Debugging shape mismatches
Let's walk through what actually happens inside of Flux.train!(). The definition is actually surprisingly simple. Ignoring everything that doesn't matter to us, we are left with:
for d in data
gs = gradient(ps) do
loss(d...)
end
end
Therefore, let's start by pulling the first element out of your data, and splatting it into your loss function. You didn't specify your loss function or optimizer in the question. Although softmax usually means you should use crossentropy loss, your y values are very much not probabilities, and so if we drop the softmax we can just use the dead-simple mse() loss. For optimizer, we'll default to good old ADAM:
model = Chain(
LSTM(10, 256),
LSTM(256, 128),
LSTM(128, 128),
Dense(128, 9),
#softmax, # commented out for now
)
loss(x, y) = Flux.mse(model(x), y)
opt = ADAM(0.001)
data = zip(x_array, y_array)
Now, to simulate the first run of Flux.train!(), we take first(data) and splat that into loss():
loss(first(data)...)
This gives us the error message you've seen before; ERROR: DimensionMismatch("matrix A has dimensions (1024,10), vector B has length 12"). Looking at our data, we see that yes, indeed, the first element of our dataset has a length of 12. And so we will change our model to instead expect 12 values instead of 10:
model = Chain(
LSTM(12, 256),
LSTM(256, 128),
LSTM(128, 128),
Dense(128, 9),
)
And now we re-run:
julia> loss(first(data)...)
50595.52542674723 (tracked)
Huzzah! It worked! We can run this again:
julia> loss(first(data)...)
50578.01417593167 (tracked)
The value changes because the RNN holds memory within itself which gets updated each time we run the network, otherwise we would expect the network to give the same answer for the same inputs!
The problem comes, however, when we try to run the second training instance through our network:
julia> loss([d for d in data][2]...)
ERROR: DimensionMismatch("matrix A has dimensions (1024,12), vector B has length 9")
Understanding LSTMs
This is where we run into Machine Learning problems more than programming problems; the issue here is that we have promised to feed that first LSTM network a vector of length 10 (well, 12 now) and we are breaking that promise.
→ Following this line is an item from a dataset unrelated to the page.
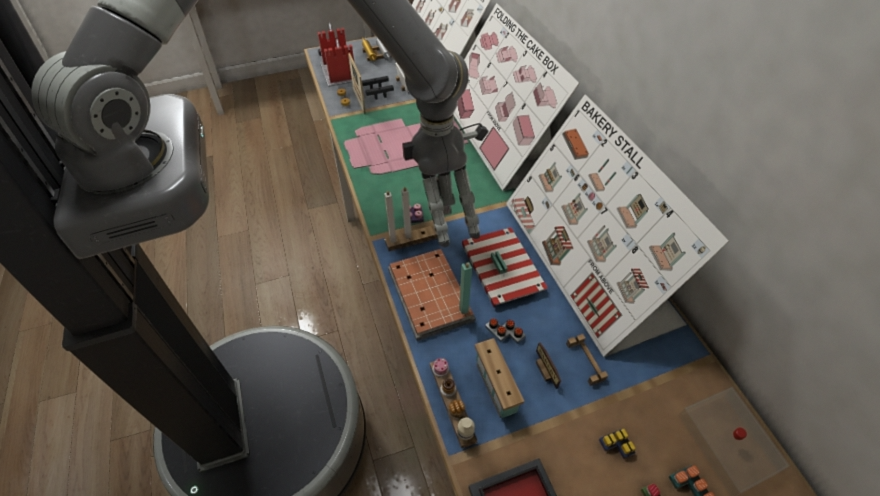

This is a general rule of deep learning; you always have to obey the contracts you sign about the shape of the tensors that are flowing through your model.
Now, the reasons you're using LSTMs at all is probably because you want to feed in ragged data, chew it up, then do something with the result. Maybe you're processing sentences, which are all of variable length, and you want to do sentiment analysis, or somesuch. The beauty of recurrent architectures like LSTMs is that they are able to carry information from one execution to another, and they are therefore able to build up an internal representation of a sequence when applied upon one time point after another.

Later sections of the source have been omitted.